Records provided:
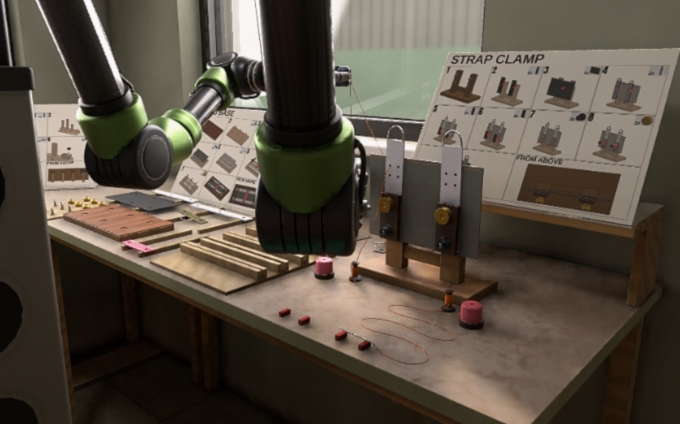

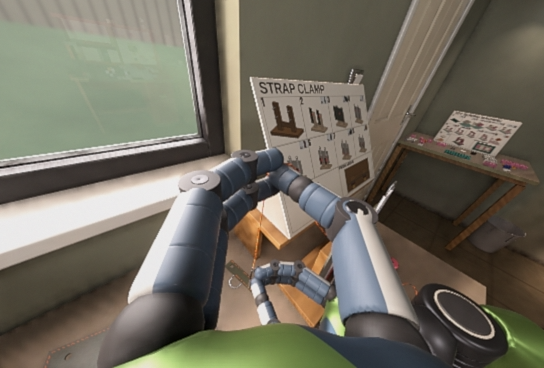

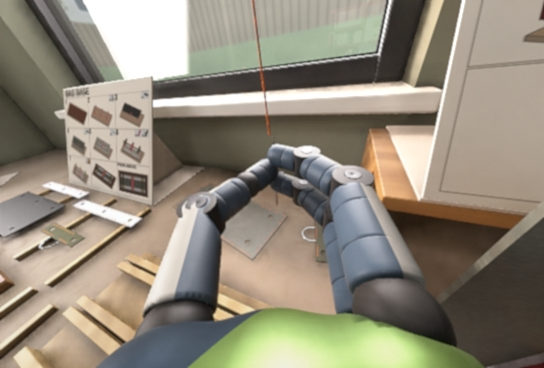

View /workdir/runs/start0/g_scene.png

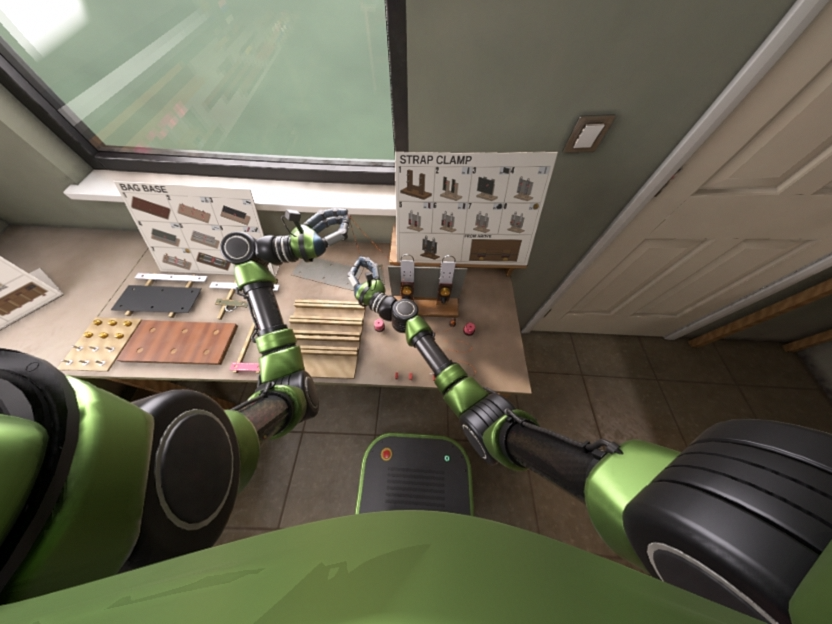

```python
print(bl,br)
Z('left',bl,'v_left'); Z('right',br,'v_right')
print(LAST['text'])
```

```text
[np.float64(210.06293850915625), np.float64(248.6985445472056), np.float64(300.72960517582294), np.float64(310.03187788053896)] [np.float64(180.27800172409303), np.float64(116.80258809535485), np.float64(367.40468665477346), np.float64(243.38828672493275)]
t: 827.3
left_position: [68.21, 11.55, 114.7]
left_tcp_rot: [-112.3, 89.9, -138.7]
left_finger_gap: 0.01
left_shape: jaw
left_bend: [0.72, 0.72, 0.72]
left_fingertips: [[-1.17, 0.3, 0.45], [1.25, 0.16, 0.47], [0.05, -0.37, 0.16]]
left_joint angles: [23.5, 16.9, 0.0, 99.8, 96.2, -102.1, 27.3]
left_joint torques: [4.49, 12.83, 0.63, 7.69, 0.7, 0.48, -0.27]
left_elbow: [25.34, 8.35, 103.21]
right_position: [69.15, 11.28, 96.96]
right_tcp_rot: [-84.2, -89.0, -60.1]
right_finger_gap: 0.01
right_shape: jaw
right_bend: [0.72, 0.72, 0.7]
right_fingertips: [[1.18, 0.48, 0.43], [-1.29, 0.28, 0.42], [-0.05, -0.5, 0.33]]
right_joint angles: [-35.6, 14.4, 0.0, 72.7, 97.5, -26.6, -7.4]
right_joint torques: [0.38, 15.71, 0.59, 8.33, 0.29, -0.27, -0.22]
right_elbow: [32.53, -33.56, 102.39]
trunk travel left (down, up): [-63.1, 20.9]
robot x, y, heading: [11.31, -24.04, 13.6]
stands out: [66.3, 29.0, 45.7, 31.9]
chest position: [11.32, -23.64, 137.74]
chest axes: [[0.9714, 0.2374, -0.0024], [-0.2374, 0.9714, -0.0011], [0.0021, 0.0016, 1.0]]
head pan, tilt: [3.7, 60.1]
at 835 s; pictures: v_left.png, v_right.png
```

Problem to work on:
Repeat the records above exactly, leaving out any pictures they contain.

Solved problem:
View /workdir/runs/start0/g_scene.png


```python
print(bl,br)
Z('left',bl,'v_left'); Z('right',br,'v_right')
print(LAST['text'])
```

```text
[np.float64(210.06293850915625), np.float64(248.6985445472056), np.float64(300.72960517582294), np.float64(310.03187788053896)] [np.float64(180.27800172409303), np.float64(116.80258809535485), np.float64(367.40468665477346), np.float64(243.38828672493275)]
t: 827.3
left_position: [68.21, 11.55, 114.7]
left_tcp_rot: [-112.3, 89.9, -138.7]
left_finger_gap: 0.01
left_shape: jaw
left_bend: [0.72, 0.72, 0.72]
left_fingertips: [[-1.17, 0.3, 0.45], [1.25, 0.16, 0.47], [0.05, -0.37, 0.16]]
left_joint angles: [23.5, 16.9, 0.0, 99.8, 96.2, -102.1, 27.3]
left_joint torques: [4.49, 12.83, 0.63, 7.69, 0.7, 0.48, -0.27]
left_elbow: [25.34, 8.35, 103.21]
right_position: [69.15, 11.28, 96.96]
right_tcp_rot: [-84.2, -89.0, -60.1]
right_finger_gap: 0.01
right_shape: jaw
right_bend: [0.72, 0.72, 0.7]
right_fingertips: [[1.18, 0.48, 0.43], [-1.29, 0.28, 0.42], [-0.05, -0.5, 0.33]]
right_joint angles: [-35.6, 14.4, 0.0, 72.7, 97.5, -26.6, -7.4]
right_joint torques: [0.38, 15.71, 0.59, 8.33, 0.29, -0.27, -0.22]
right_elbow: [32.53, -33.56, 102.39]
trunk travel left (down, up): [-63.1, 20.9]
robot x, y, heading: [11.31, -24.04, 13.6]
stands out: [66.3, 29.0, 45.7, 31.9]
chest position: [11.32, -23.64, 137.74]
chest axes: [[0.9714, 0.2374, -0.0024], [-0.2374, 0.9714, -0.0011], [0.0021, 0.0016, 1.0]]
head pan, tilt: [3.7, 60.1]
at 835 s; pictures: v_left.png, v_right.png
```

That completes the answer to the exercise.